Verschillende vormen van Pulmonale Hypertensie
Door de vele onderzoeken die de laatste jaren hebben plaatsgevonden veranderen de inzichten in het ziektebeeld Pulmonale Hypertensie (PH) snel. Er zijn verschillende vormen van PH bekend, waarbij we thans een indeling in vijf groepen kennen. Deze indeling wordt elke vijf jaar door de wereld gezondheid organisatie (WHO) herzien. Voor het laatst is dit in 2013 geweest en de indeling als volgt:
1. Pulmonale Arteriële Hypertensie (PAH)
Dit is een verzamelnaam voor een aantal vormen van Pulmonale Hypertensie. De oorzaak is vaak onbekend (idiopatisch) of het gaat om een familiaire (erfelijke) vorm van pulmonale hypertensie. Ook Pulmonale Hypertensie vormen gerelateerd aan auto-immuunziekten (waaronder bindweefsel ziekten zoals systemische sclerose of SLE), aangeboren hartafwijkingen, leverziekten(portopulmonale hypertensie), HIV infectie of vroeger gebruik van dieet pillen ( o.a. Ponderal, een middel wat nu niet meer verkrijgbaar is) behoren tot deze groep. Tot slot vallen zeldzame vormen zoals PVOD (Pulnonary Veno Occlusive Disease) en PCH (Pulmonary Capillary Hemangiomatosis) hieronder.
2. Pulmonale Hypertensie bij ziekten van de linker harthelft
Deze vorm treedt op wanneer de linkerharthelft of hartkleppen niet goed functioneren.
3. Pulmonale Hypertensie bij longlijden en/of hypoxemie (te laag zuurstofgehalte in het bloed)
Dit komt voor bij mensen met een longziekte (COPD, of een interstitiële longziekte zoals longfibrose) of door het obstructief slaap-apneu-syndroom (OSAS). Maar ook PH ten gevolge van alveolaire hypoventilatie (te weinig ademhalen zoals bij een spier- of zenuwaandoening) of leven op grote hoogte (laag zuurstofgehalte) behoort tot deze groep.
4. Pulmonale Hypertensie ten gevolge van chronisch trombotische en/of embolische processen (chronische longembolieën – CTEPH)
5. Pulmonale hypertensie ten gevolge van andere ziektebeelden en aandoeningen
Hieronder vallen hematologische aandoeningen, systemische ziekten (sarcoïdose, pulmonale Langerhanscel histiocytosis), metabole ziekten (stapelingsziekten, ziekte van Gaucher) en overige aandoeningen (schildklieraandoening, tumoren, chronisch nierfalen met dialyse) Het is voor de behandeling van PH van groot belang om vast te stellen in welke groep de PH valt.

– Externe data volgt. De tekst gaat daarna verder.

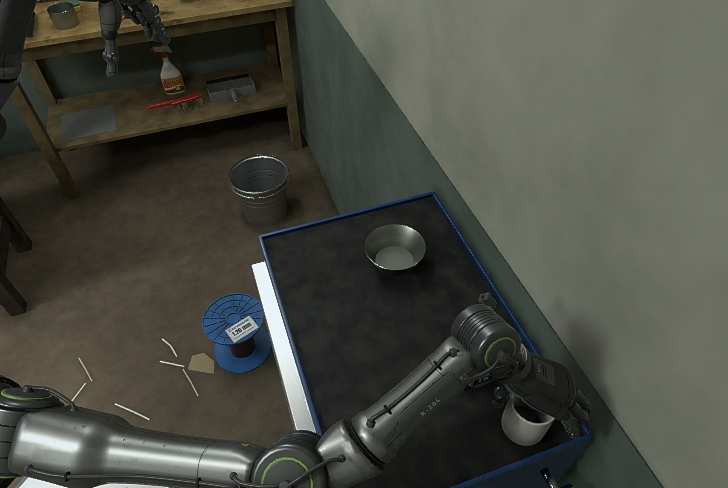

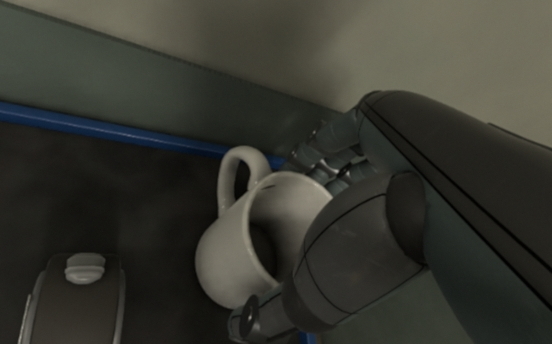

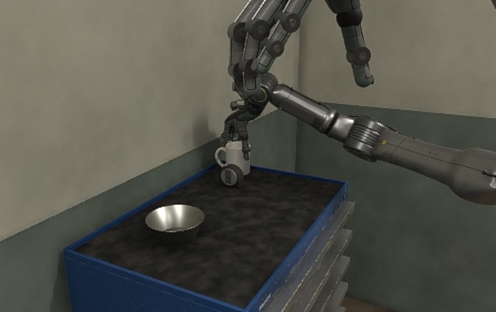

Niet alle vormen van PH kunnen behandeld worden met de specifieke PH medicijnen (zie verder). Zo zijn deze medicijnen bijvoorbeeld niet geschikt voor PH ten gevolge van een aandoening van de linker hartkamer (groep 2). Wilt u meer weten over de vorm van PH die u (misschien) heeft dan kunt u dat het beste aan uw behandelend arts of PH verpleegkundige vragen. Ook voor aanvullende informatie over bijvoorbeeld de familiaire vorm van PH kunt u bij uw arts of verpleegkundige terecht.